There is an equipotential curve through the origin, whose equation is
given by:
$$\frac{1}{\sqrt{(x-1)^2+y^2}}+\frac{1}{\sqrt{(x+1)^2+y^2}}=2 $$ and
whose shape is very lemniscate-like:
Is there a fast&tricky way to compute the area enclosed by such a curve?

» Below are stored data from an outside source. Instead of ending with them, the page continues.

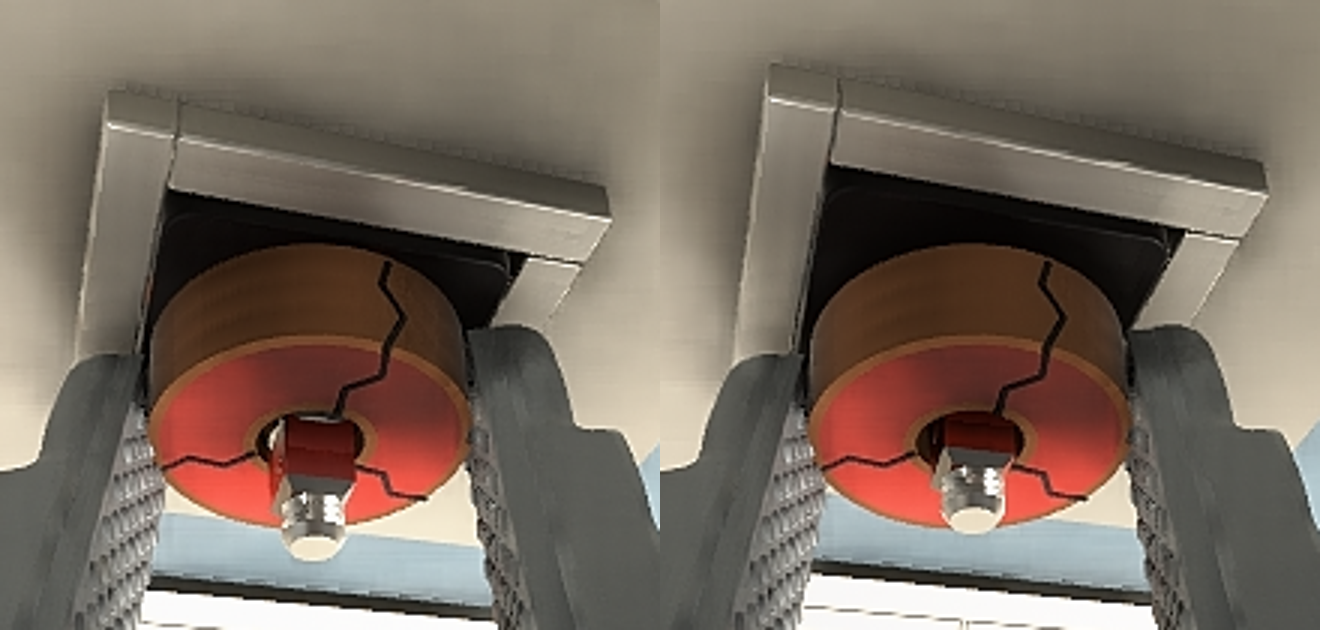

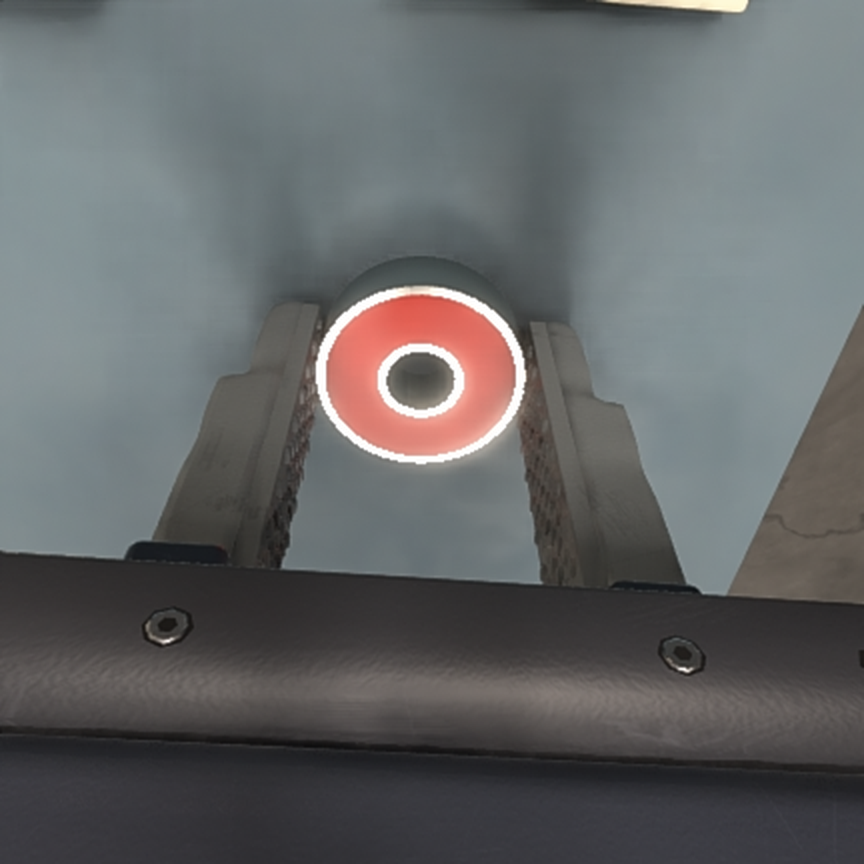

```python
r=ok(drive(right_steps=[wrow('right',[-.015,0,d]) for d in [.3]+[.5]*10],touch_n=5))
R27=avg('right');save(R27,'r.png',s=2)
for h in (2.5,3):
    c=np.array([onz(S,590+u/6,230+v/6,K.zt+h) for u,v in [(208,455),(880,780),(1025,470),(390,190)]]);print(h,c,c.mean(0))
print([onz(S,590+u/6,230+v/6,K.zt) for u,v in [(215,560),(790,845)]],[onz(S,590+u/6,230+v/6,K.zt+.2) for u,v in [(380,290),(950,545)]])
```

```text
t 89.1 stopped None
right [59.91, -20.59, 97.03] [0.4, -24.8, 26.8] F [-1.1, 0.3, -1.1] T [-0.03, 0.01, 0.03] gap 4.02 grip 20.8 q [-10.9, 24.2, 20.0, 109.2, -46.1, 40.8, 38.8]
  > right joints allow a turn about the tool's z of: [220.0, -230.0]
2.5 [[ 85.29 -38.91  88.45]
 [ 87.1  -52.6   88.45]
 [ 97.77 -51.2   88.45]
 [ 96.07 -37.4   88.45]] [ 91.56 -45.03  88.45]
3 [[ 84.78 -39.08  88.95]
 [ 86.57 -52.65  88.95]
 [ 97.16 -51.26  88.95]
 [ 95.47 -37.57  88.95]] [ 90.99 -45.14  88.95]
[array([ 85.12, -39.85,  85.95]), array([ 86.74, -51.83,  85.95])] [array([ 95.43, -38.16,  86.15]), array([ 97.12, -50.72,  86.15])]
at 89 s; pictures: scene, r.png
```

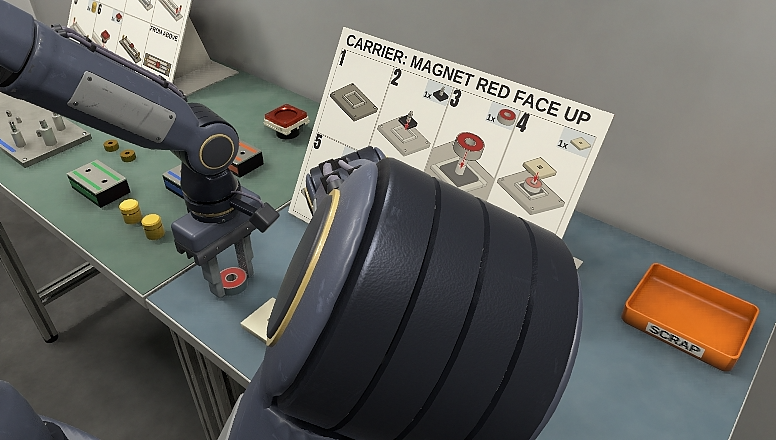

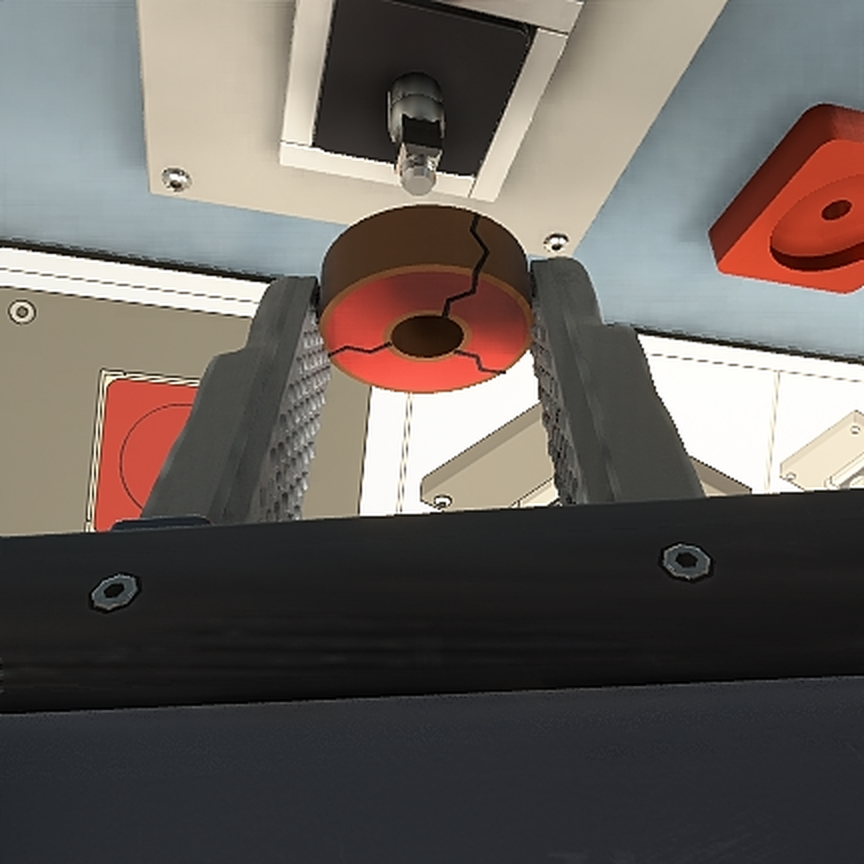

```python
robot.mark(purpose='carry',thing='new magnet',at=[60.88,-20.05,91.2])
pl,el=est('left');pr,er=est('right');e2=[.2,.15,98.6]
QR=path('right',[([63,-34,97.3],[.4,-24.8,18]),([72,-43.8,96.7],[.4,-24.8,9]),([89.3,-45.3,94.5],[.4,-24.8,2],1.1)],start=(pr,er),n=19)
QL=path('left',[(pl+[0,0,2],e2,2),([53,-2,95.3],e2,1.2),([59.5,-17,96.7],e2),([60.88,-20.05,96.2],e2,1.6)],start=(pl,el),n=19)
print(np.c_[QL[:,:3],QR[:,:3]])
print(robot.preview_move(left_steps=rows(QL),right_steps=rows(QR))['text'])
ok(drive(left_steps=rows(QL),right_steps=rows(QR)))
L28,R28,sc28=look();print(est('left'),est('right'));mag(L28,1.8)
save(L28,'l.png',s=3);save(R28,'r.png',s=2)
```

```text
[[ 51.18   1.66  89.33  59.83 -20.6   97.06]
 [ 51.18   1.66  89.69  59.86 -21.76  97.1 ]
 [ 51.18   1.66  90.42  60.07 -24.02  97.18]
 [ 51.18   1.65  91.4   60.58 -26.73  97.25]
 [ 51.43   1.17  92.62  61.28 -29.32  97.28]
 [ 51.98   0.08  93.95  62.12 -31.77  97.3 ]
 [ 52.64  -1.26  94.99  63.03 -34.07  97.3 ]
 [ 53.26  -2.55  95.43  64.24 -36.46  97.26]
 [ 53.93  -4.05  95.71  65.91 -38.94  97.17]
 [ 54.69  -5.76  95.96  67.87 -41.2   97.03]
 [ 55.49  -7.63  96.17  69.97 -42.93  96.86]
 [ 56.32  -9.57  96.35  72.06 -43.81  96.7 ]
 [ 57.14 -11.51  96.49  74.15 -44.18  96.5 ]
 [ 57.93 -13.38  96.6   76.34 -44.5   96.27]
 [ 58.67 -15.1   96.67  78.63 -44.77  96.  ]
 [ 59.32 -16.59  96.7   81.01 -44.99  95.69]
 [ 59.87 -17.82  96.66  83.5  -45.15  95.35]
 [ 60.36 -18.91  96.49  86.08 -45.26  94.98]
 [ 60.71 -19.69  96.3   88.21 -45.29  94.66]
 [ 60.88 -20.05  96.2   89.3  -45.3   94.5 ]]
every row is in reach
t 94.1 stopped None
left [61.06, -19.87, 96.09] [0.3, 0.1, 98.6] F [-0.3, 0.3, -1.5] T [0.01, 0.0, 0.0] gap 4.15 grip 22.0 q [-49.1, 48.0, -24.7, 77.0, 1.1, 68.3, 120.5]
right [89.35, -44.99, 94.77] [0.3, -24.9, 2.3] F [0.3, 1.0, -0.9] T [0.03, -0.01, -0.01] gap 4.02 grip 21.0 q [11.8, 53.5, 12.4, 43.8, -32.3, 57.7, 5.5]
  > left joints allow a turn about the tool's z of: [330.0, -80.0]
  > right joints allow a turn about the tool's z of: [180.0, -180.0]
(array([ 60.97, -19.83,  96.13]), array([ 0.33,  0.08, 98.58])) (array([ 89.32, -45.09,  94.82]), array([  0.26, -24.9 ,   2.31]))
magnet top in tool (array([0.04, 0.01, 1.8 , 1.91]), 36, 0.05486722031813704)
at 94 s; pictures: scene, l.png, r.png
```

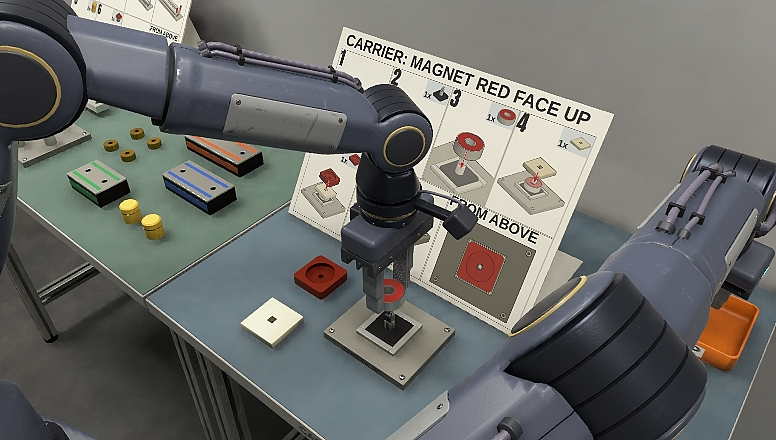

Numerically, it is $\approx 3.09404630427286$.
|
Here is another method based on the curve-linear coordinates introduced by Achille Hui. He introduced the following change of variables
$$\begin{align}
\sqrt{(x+1)^2+y^2} &= u+v\\
\sqrt{(x-1)^2+y^2} &= u-v
\end{align} \tag{1}$$
Then solving for $x$ and $y$ we shall get
$$\begin{align}
x &= u v\\
y &= \pm \sqrt{-(u^2-1)(v^2-1)}
\end{align} \tag{2}$$
required that
$$-(u^2-1)(v^2-1) \ge 0 \tag{3}$$
It does not look familiar but in fact it is! Taking into account the equations $(2)$ and $(3)$, we can consider the following as a parameterization for the first quadrant of the $xy$ plane
$$\boxed{
\begin{array}{}
x=uv & & 1 \le u \lt \infty \\
y=\sqrt{-(u^2-1)(v^2-1)} & & 0 \le v \le 1
\end{array}} \tag{4}$$
I tried to draw the coordinate curves of this curve-linear coordinates and I just noticed that it is exactly the same as the Elliptic Coordinates and nothing else! You can show this analytically by the change of variables
$$\begin{align}
u &= \cosh p \\
v &= \cos q
\end{align} \tag{5}$$
I leave the further details in this avenue to the reader.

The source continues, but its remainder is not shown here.